Thursday, April 2, 2015

Your dream may take some time... .

don't give up!  I have been a "writer" all my life.  When I was very young, I wrote very short stories.  They were mostly about my Teddy Bears, because I didn't like dolls.  Then, in school, I started to write poetry.  I wrote poetry in elementary through high school and was even in a poetry club and submitted some of my poetry to magazines.  Then, after that I would journal and sketch.  I stopped doing this for many years, I am not sure why.  People would say "why not write a book?"  I didn't.  Then, in 2013 I started this blog.  I have written 585 blogs since then and I am FINALLY writing a book.  At this point in my life, I have 5 or 6 books I want to write floating around in my head.  The book I am HELPING write now is by C@boy.  It is a story of his life and all the crazy things that have gotten him to the ripe old age of 19.  He even lived with a 100 lb. red wolf who turned out to be his best friend.  Anyway, figure out your dreams, if you are passionate about them, be patient, but also pursue them.  I am happier now than I have been for a while, because that is exactly what I am doing!  I am also learning lessons in patience, I need those! NOW!

Wednesday, April 1, 2015

PEW!!!!!

Gov.

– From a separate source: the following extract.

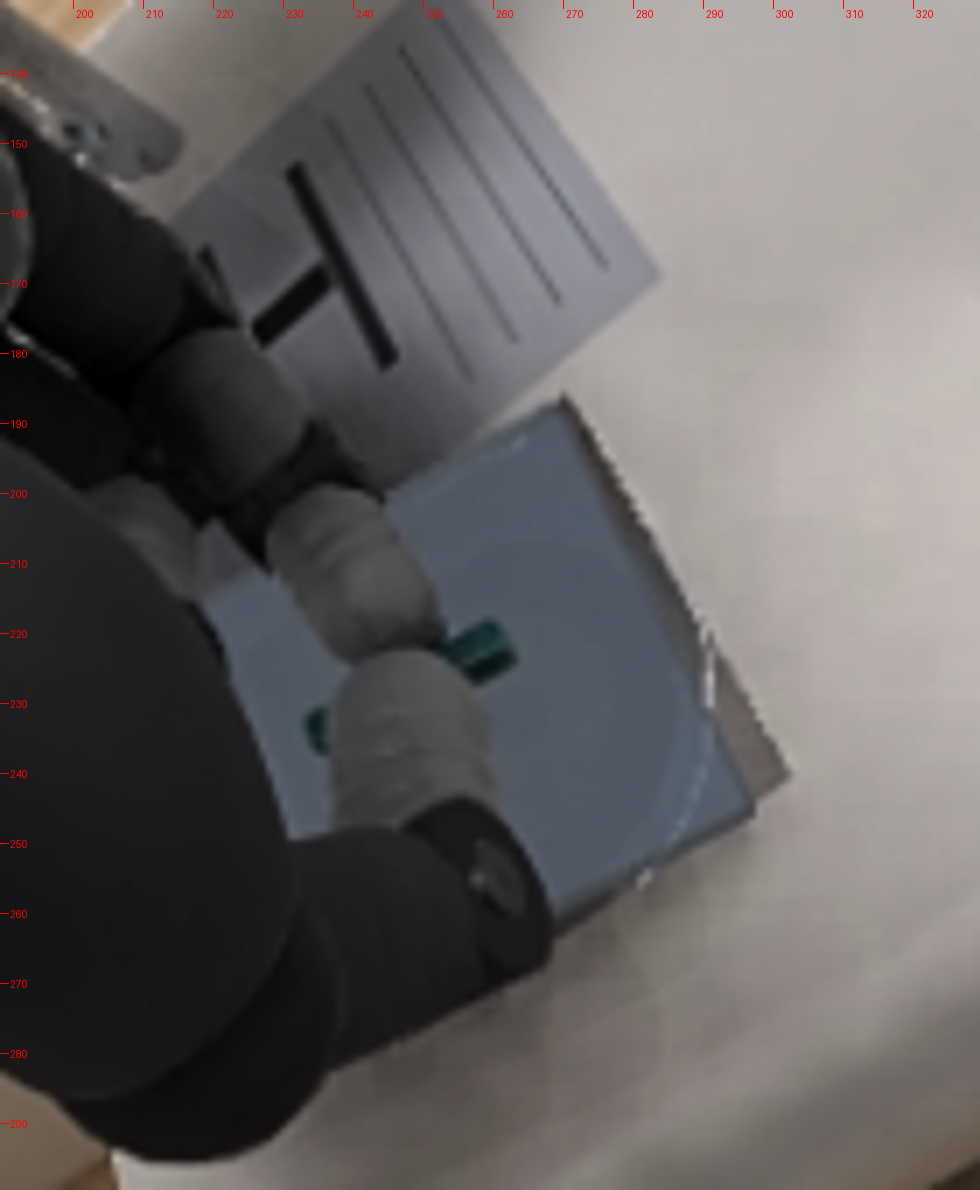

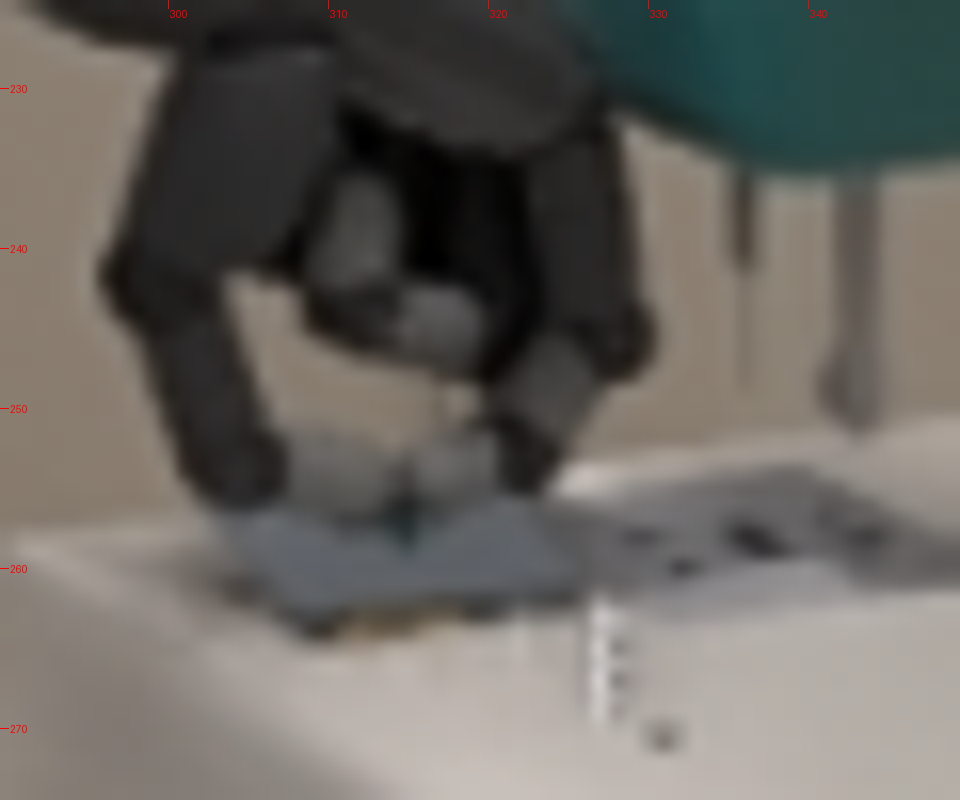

Mike Pence:  How does it feel to be up to your ears in shit??? (Sorry, had to spell the whole word)  I can assure you that there will be few people trying to shovel you out!  I thank you for creating the "tsunami!"  No one will miss what you are trying to do, and nearly everyone is appalled!  SHAME ON YOU!!!

Under the guise

As you probably know, I do not talk about religion.  Today I am making an exception.  What I will say about it is it IMPLIES kindness and concern for all.  So when I started hearing about the "Religious Freedom Act, I thought, great!  Wow! That was a giant mistake!  The reason I seldom if ever talk about religion is in my mind I hear hypocrisy. So many things are done by "religious people."  So many bad things, including this "RFA," are not designed to help people, but to keep people's small minds occupied.  They are to disrupt all the gains we have made in the world with respect to fair treatment of all.  I think I learned when I was young, that a certain someone "loved the little children,  all the children of the world,  red and yellow, black and white, they are precious in HIS sight," ...  Then come the people who discriminate in the name of religion, they kill in the name of religion.  Gee, I wonder why I have such cynicism over all of this. I certainly would rather feel otherwise.